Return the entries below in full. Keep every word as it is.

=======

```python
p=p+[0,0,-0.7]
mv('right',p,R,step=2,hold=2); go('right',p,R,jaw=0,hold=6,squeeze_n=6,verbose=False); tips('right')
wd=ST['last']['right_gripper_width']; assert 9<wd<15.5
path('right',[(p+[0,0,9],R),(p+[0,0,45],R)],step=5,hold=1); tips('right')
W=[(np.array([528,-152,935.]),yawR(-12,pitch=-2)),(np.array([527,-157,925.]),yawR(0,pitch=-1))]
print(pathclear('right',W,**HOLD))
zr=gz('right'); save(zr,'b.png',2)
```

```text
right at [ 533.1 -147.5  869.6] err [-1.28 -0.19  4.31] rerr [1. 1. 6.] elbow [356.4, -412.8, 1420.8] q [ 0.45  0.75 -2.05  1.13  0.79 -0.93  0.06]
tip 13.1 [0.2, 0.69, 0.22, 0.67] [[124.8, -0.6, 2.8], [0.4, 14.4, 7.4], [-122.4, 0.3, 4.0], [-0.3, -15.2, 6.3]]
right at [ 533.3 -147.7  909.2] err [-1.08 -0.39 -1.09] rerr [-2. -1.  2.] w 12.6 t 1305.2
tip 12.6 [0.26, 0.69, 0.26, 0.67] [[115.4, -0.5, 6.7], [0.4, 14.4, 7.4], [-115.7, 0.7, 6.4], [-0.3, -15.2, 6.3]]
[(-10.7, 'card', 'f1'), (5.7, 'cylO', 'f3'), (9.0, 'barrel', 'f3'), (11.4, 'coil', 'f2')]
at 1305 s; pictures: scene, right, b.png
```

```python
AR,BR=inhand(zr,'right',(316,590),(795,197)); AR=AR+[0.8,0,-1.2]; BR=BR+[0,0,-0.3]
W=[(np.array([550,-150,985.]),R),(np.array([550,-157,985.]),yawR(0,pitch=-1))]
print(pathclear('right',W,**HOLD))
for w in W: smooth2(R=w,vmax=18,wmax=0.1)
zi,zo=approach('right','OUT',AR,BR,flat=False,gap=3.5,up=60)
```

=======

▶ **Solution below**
```python
p=p+[0,0,-0.7]
mv('right',p,R,step=2,hold=2); go('right',p,R,jaw=0,hold=6,squeeze_n=6,verbose=False); tips('right')
wd=ST['last']['right_gripper_width']; assert 9<wd<15.5
path('right',[(p+[0,0,9],R),(p+[0,0,45],R)],step=5,hold=1); tips('right')
W=[(np.array([528,-152,935.]),yawR(-12,pitch=-2)),(np.array([527,-157,925.]),yawR(0,pitch=-1))]
print(pathclear('right',W,**HOLD))
zr=gz('right'); save(zr,'b.png',2)
```

```text
right at [ 533.1 -147.5  869.6] err [-1.28 -0.19  4.31] rerr [1. 1. 6.] elbow [356.4, -412.8, 1420.8] q [ 0.45  0.75 -2.05  1.13  0.79 -0.93  0.06]
tip 13.1 [0.2, 0.69, 0.22, 0.67] [[124.8, -0.6, 2.8], [0.4, 14.4, 7.4], [-122.4, 0.3, 4.0], [-0.3, -15.2, 6.3]]
right at [ 533.3 -147.7  909.2] err [-1.08 -0.39 -1.09] rerr [-2. -1.  2.] w 12.6 t 1305.2
tip 12.6 [0.26, 0.69, 0.26, 0.67] [[115.4, -0.5, 6.7], [0.4, 14.4, 7.4], [-115.7, 0.7, 6.4], [-0.3, -15.2, 6.3]]
[(-10.7, 'card', 'f1'), (5.7, 'cylO', 'f3'), (9.0, 'barrel', 'f3'), (11.4, 'coil', 'f2')]
at 1305 s; pictures: scene, right, b.png
```

```python
AR,BR=inhand(zr,'right',(316,590),(795,197)); AR=AR+[0.8,0,-1.2]; BR=BR+[0,0,-0.3]
W=[(np.array([550,-150,985.]),R),(np.array([550,-157,985.]),yawR(0,pitch=-1))]
print(pathclear('right',W,**HOLD))
for w in W: smooth2(R=w,vmax=18,wmax=0.1)
zi,zo=approach('right','OUT',AR,BR,flat=False,gap=3.5,up=60)
```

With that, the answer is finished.